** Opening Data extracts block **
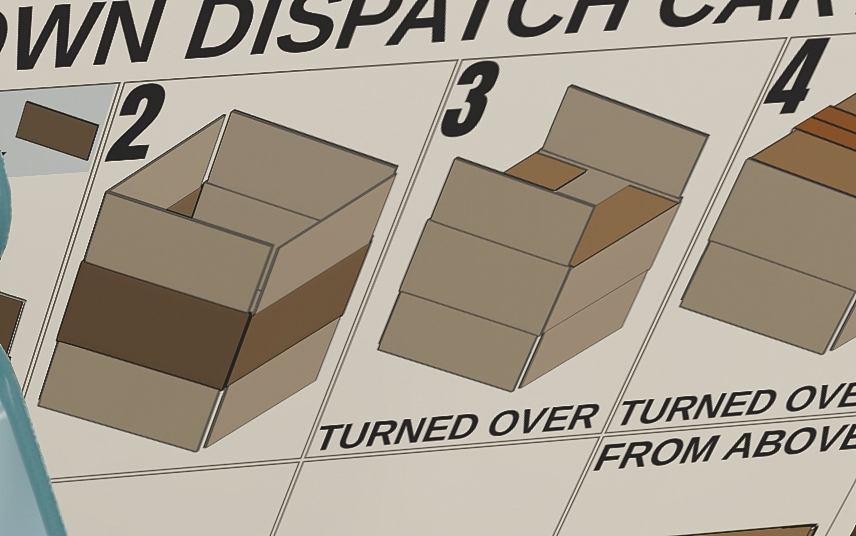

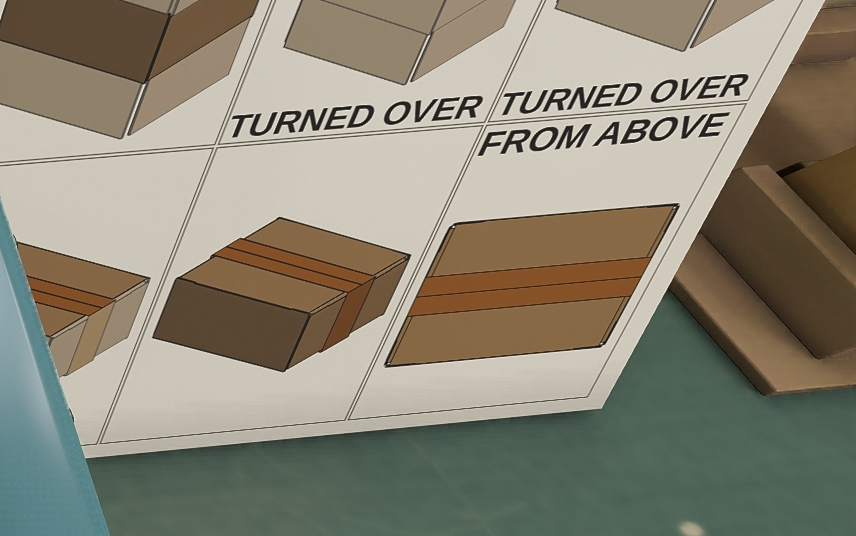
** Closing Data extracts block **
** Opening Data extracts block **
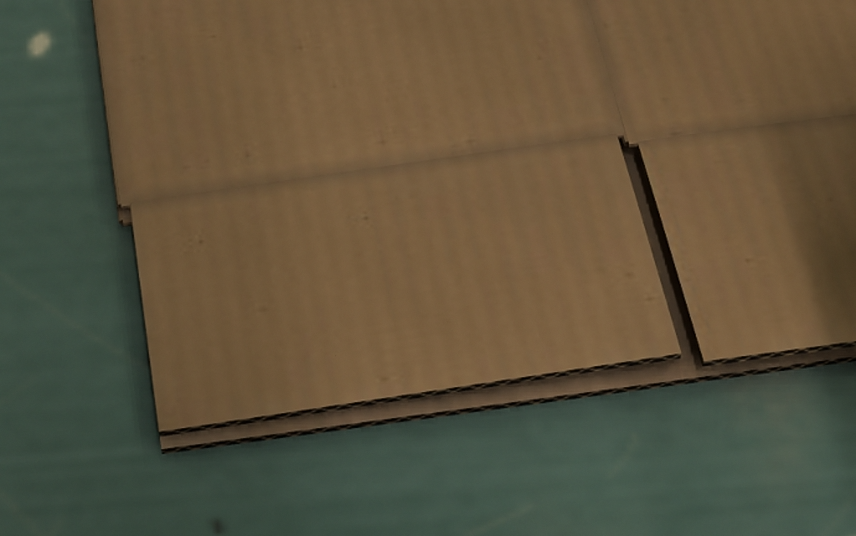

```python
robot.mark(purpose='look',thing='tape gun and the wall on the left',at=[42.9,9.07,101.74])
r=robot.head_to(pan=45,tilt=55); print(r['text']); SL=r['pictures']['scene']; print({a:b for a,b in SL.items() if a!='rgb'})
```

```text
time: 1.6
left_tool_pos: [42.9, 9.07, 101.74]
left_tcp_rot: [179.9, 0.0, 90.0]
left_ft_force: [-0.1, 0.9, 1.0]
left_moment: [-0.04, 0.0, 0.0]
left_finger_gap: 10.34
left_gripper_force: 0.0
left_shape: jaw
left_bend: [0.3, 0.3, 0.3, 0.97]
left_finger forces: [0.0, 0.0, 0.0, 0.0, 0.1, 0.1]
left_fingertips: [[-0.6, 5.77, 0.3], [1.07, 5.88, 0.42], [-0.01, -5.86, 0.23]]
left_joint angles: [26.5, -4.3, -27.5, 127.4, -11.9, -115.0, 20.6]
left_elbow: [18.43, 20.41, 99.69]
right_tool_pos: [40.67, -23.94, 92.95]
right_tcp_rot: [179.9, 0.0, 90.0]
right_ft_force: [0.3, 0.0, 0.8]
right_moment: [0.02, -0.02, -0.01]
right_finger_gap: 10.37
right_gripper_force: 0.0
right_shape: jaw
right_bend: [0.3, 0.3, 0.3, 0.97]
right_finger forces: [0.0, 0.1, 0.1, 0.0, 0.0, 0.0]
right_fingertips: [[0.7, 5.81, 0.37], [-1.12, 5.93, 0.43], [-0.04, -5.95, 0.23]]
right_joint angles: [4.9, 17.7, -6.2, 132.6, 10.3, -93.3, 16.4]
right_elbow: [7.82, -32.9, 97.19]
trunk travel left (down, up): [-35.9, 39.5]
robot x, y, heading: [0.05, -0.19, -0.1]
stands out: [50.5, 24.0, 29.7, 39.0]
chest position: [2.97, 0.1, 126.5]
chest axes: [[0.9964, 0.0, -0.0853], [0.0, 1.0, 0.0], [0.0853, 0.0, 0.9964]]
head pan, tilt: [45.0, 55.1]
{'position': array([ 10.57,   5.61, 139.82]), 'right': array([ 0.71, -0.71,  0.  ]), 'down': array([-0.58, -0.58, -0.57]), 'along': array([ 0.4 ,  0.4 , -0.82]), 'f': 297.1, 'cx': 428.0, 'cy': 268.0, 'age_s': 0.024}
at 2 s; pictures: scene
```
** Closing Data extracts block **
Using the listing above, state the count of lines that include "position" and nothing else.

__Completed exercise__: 2